Late to the game, I have discovered the many wonderful videos of Starlings en masse. It is easy to get lost in the sensation it produces, whether it's awe or curiosity or anxiety or joy. When I came across the video, the pulsing cloud of birds brought to mind my community of friends. For a few years we have hoped to "share life abundantly" - the only words I recall from our mission statement as we sought to buy land together and form a legal entity. And we have come to share life together in meaningful ways. A meal here. A shared moment there. But with a goal in mind, a very clear picture of our ultimate destination, every step along the way has seemed to fall short. 


And so I watch the collective herd, tight one moment, and loose the next; flying to the left and then to the right; and then in every which direction. I get a familiar feeling in the open spaces within me; that feeling of bated breath I connect to community discussions. Close, but not quite. Almost, and then it's gone. Panic and retreat. A desperate grasp, relief, and then that helpless sensation of it slipping through our fingers. I imagine the individual birds chasing after the tail feathers of the bird in front of them. Confusion. Concern. Chaos. 


There is a quote attributed to the Buddha that says when the cloud transforms to rain it does not panic like us. Maybe this is true of all non-domesticated beings. I find assurance in natural patterns. I gain a new vision of the individual starling, caught in a motion so grand; so fragile; un scripted. The starling has no manner of seeing the full murmuration. I catch a momentary vision of my own life, my movements, my community, my world past to future, from the viewpoint of something bigger. I imagine these things spread across the sky like starlings. Not a destination. A dance. 

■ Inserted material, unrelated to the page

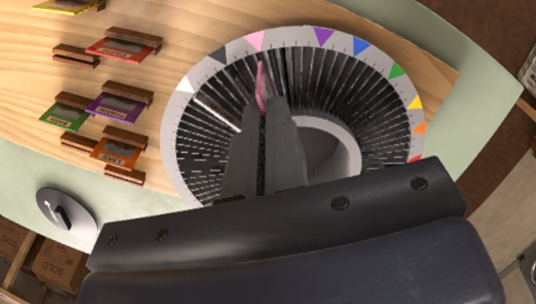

Some have called a murmuration a selfish herd. The theory is that each starling desperately competes for the center to avoid predators, resulting in a moving center. But some research has shown that this sort of collective behavior results in less predation for the entire herd. Maybe our community will never settle. But perhaps in our attempts to group we can evade the predators that would consume an individual. And maybe it will be beautiful to behold. 

Starlings in Winter

Chunky and noisy,
but with stars in their black feathers,
they spring from the telephone wire
and instantly

they are acrobats
in the freezing wind.
And now, in the theater of air,
they swing over buildings,

dipping and rising;
they float like one stippled star
that opens,
becomes for a moment fragmented,

then closes again;
and you watch
and you try
but you simply can't imagine

how they do it
with no articulated instruction, no pause,
only the silent confirmation
that they are this notable thing,

this wheel of many parts, that can rise and spin
over and over again,
full of gorgeous life.
Ah, world, what lessons you prepare for us,

even in the leafless winter,
even in the ashy city.
I am thinking now
of grief, and of getting past it;

I feel my boots
trying to leave the ground,
I feel my heart
pumping hard, I want

to think again of dangerous and noble things.
I want to be light and frolicsome.
I want to be improbable beautiful and afraid of nothing,
as though I had wings.
"Starlings in Winter" by Mary Oliver, from Owls and Other Fantasies: Poems and Essays. © Beacon Press, 2003.